Sunday, January 27, 2008

Customer Service

India has embarked on a consumption journey. The internal demand based growth has put the country in prosperous cycle of investment-production-consumption and we can witness it across the country. It goes without saying that this growth has left behind many millions of Indians who are or were dependent on agriculture. We can see a slum in the neighbourhood of a large housing society or apartment complex irrespective of a big-ticket growth city which reveals the ground reality. How to include these Indians in this growth cycle has and will remain a challenge for the governments until the government takes revolutionary steps with the delivery mechanism which needs a huge facelift.

Let’s start from here. We are seeing a lot of companies which are serving customers on a day-to-day basis. These include mainly telecom, consumer goods and banking. These companies are very good at marketing and brand creation/maintenance and the data in their results show it. However, I see customer service suffering regularly.
These companies are good at providing service on a regular basis though they play with words with customers. If you pick telephone bill of any company, I am not sure if you can explain all the charges or get an explanation from your telecom company.

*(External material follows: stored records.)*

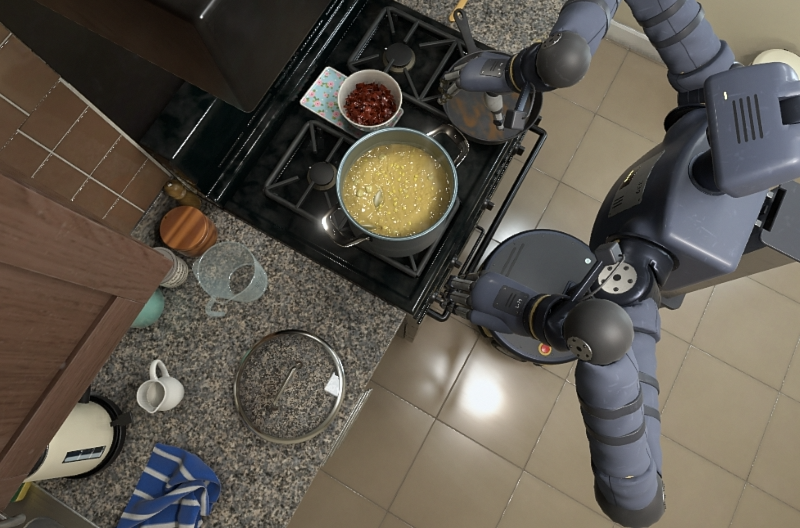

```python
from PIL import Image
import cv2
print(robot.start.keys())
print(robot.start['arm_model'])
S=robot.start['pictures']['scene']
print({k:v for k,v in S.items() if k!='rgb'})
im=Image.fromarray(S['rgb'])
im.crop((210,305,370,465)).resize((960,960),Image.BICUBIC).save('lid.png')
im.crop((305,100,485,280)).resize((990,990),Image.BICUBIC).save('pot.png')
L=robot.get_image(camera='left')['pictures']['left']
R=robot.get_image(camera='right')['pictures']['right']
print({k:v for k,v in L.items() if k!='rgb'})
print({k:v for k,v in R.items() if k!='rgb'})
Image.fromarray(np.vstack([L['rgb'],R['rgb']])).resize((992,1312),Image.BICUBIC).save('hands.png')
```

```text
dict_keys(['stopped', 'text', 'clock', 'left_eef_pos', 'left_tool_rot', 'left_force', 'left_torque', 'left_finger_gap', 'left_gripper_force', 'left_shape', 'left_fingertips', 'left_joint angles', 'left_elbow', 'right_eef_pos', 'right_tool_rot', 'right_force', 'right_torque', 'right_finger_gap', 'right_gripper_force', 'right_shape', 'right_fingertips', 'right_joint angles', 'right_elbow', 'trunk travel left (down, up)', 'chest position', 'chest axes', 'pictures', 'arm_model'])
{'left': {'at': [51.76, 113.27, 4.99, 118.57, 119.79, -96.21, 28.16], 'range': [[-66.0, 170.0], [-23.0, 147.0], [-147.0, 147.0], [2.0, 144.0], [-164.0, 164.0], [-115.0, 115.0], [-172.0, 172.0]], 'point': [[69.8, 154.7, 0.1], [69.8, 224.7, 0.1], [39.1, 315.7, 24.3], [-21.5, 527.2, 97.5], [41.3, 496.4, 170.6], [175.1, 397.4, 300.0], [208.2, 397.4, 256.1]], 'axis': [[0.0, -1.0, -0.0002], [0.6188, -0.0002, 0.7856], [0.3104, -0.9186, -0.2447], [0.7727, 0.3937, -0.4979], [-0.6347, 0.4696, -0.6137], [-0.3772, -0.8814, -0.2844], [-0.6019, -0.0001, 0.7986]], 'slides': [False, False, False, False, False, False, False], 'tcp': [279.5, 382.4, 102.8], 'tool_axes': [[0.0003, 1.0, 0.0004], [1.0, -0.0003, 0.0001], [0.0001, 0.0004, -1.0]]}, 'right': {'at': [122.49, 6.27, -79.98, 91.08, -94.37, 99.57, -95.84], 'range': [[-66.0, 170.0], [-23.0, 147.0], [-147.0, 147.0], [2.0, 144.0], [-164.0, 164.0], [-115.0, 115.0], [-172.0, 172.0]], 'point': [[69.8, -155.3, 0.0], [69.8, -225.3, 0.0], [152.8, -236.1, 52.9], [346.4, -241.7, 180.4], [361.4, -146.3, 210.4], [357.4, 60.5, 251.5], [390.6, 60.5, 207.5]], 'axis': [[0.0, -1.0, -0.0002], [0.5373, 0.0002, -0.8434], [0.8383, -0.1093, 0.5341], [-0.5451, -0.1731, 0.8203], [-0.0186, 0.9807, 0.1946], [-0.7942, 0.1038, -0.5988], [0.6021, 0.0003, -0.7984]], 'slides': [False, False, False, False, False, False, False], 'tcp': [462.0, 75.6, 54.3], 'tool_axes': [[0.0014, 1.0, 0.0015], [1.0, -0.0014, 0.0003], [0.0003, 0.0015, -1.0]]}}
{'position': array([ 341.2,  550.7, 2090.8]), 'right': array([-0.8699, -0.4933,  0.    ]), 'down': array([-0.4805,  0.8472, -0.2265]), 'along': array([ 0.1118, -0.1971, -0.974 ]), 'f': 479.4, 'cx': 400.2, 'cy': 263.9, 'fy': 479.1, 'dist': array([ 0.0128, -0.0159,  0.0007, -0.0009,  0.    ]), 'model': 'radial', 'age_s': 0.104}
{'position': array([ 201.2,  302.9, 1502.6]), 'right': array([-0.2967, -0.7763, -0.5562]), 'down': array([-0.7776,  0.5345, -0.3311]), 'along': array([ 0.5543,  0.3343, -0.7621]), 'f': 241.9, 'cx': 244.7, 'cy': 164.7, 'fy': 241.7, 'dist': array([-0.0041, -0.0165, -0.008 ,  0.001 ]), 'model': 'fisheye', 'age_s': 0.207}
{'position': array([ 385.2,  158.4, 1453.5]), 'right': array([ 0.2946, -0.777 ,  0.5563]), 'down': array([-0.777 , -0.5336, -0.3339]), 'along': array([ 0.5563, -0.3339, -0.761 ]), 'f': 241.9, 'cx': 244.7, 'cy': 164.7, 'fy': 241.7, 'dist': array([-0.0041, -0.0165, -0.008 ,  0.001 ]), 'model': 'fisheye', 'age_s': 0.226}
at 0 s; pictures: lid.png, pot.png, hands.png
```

If you look at a new product offerings from these companies, you may need a lawyer or a consultant to understand what the product means and how it will create holes in your pocket. Yes, the first thing is complexity. Sometimes I feel that these companies are thriving on complexity. Probably this is what inspired Airtel to launch a simple INR 1/- plan and this was a timely step in right direction. The same holds true for your credit card.

The telecom regulator doesn’t help customers either. I find TRAI standing with telecom companies against the customers. Let’s talk about number portability. Anybody who has worked in telecom domain will tell you that it is the simplest thing to implement. Why? You need a switch which can route your call from existing service provider to new service provider without any change in the number. The cost of the switch is $5 (approximately INR 200/-). I don’t think people would not like to pay INR 200/- to change the service operator if service operator is not able to serve properly.

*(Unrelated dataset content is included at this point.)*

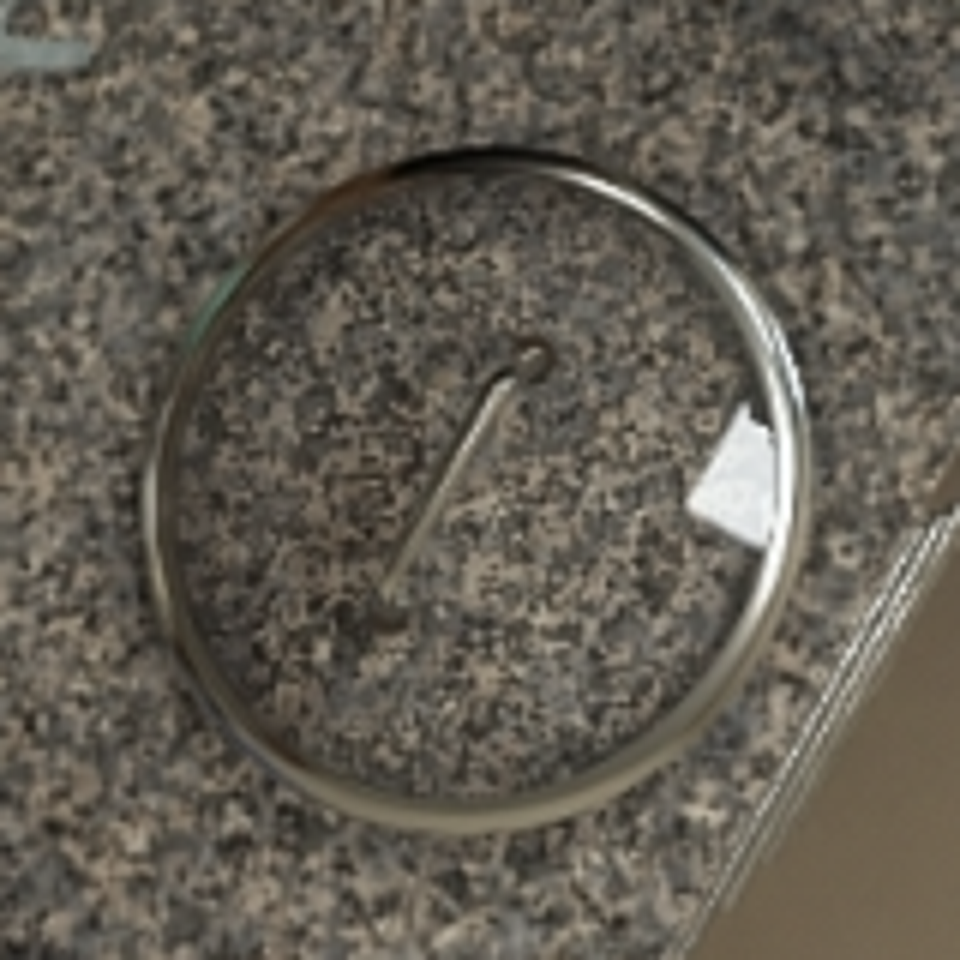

The second is customer communication. I find it both ways. Many times if the customer is not urban or not educated enough, he finds it very difficult to communicate his problem and suffers indefinitely. The point I am trying to make it everybody wants these customers to change but nobody wants to change for these customers. I haven’t yet seen a customer care centre which can talk to people in their own language or help them to resolve their queries/questions. I will quote one example. One prominent private sector bank goes to villages in Rajasthan and requests villagers to have bank account with them. The villagers are charmed by the brand and open account with minimum balance of INR 5000/-. Nobody from the bank explains the customer or customer tries to understand what ‘minimum balance’ means and how it may affect them. The villager doesn’t use this account on a day-to-day basis and just checks his balance after 6 months or so. Now he finds that bank has deducted money from his account because he could not maintain minimum balance and why? Because the bank first deducted INR 200/- for debit card which made bank account having less than INR 5000/- and then penalized the account because the customer couldn’t maintain INR 5000/-. If we think about this issue, it is no less than cheating. Now the poor villager runs from pillar to post to get his remaining money back and to close the account.

The third issue is service as per the customer not the other way around. I will also take the opportunity to congratulate these companies which have made an attempt to include many people in their service domain by making their services affordable. The service has become affordable but the degree of customer service doesn’t match this affordability.

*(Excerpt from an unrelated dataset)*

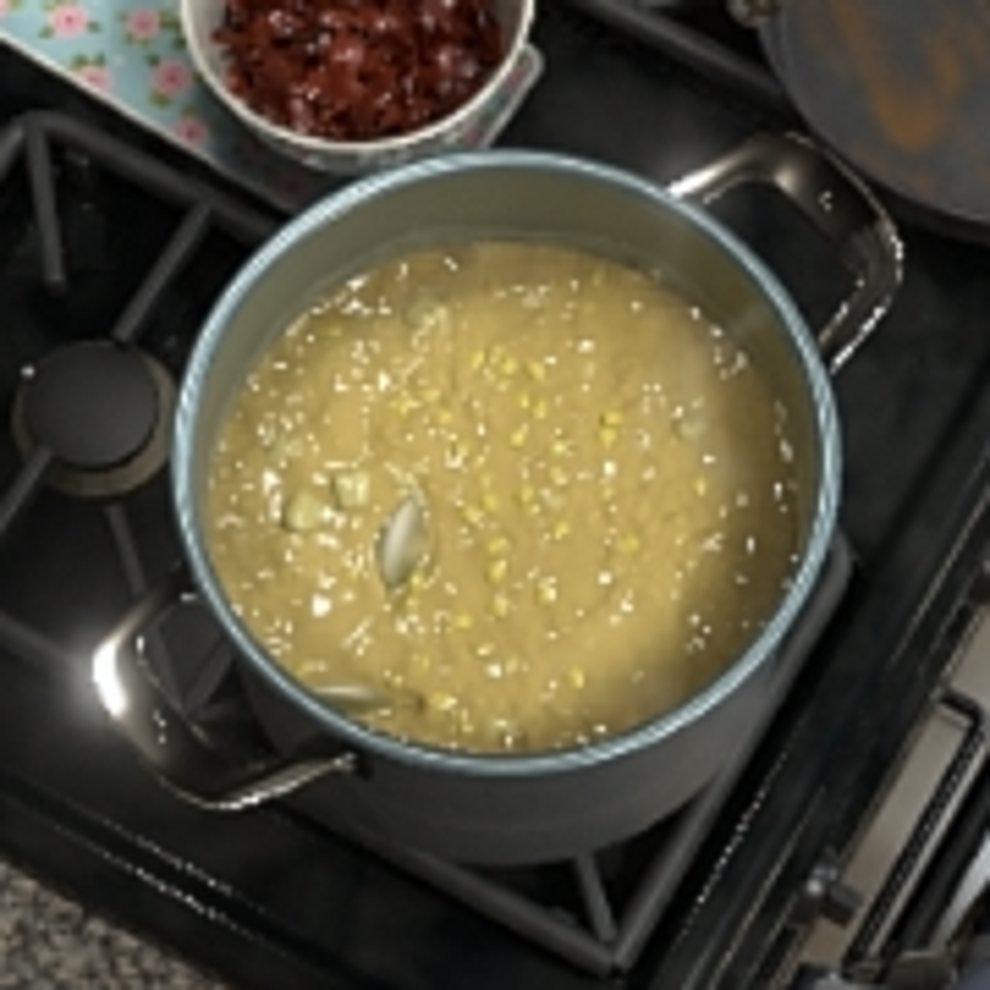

I think concerned regulator should devise a customer service index which should be published in media on a monthly basis. It will help us to set a standard level for customer service. TRAI does this exercise and evaluate telecom operators on a predefined parameter however it never publishes it in customer friendly manner.
Another aspect is do Indians have customer service attitude? I think serving customers is more of an attitude rather a skill. Off course, one need to get basic training, however, not everybody can serve the customers with same energy and enthusiasm on a daily basis. When it comes to serving customers through a faceless medium, it becomes difficult and makes this job mundane. The idea is to select the right set of people through a different process. A lot of companies are finding hard to manage attrition which adds to woes for the customers. One more thing these companies need to understand is that they need to have a different perspective on customer service. It must been seen more an investment rather than an expenditure. Sometimes I get a feeling that Indian bosses try to cut costs for this department and try to employ minimum number of people to serve maximum number of customers. Additionally, these customer service representatives are not backed by best of systems and infrastructure which adds to regular struggle with performance pressure resulting in attrition.

In addition, we are in the initial years of consumption and the companies are concentrated on capacity expansion, new customer acquisition and winning new territories. As customers become experienced and educated about these services, these companies will respond to the customer’s needs. As I think, India Inc. will witness an era when customer service will be the major competitive advantage rather than cost advantage at present.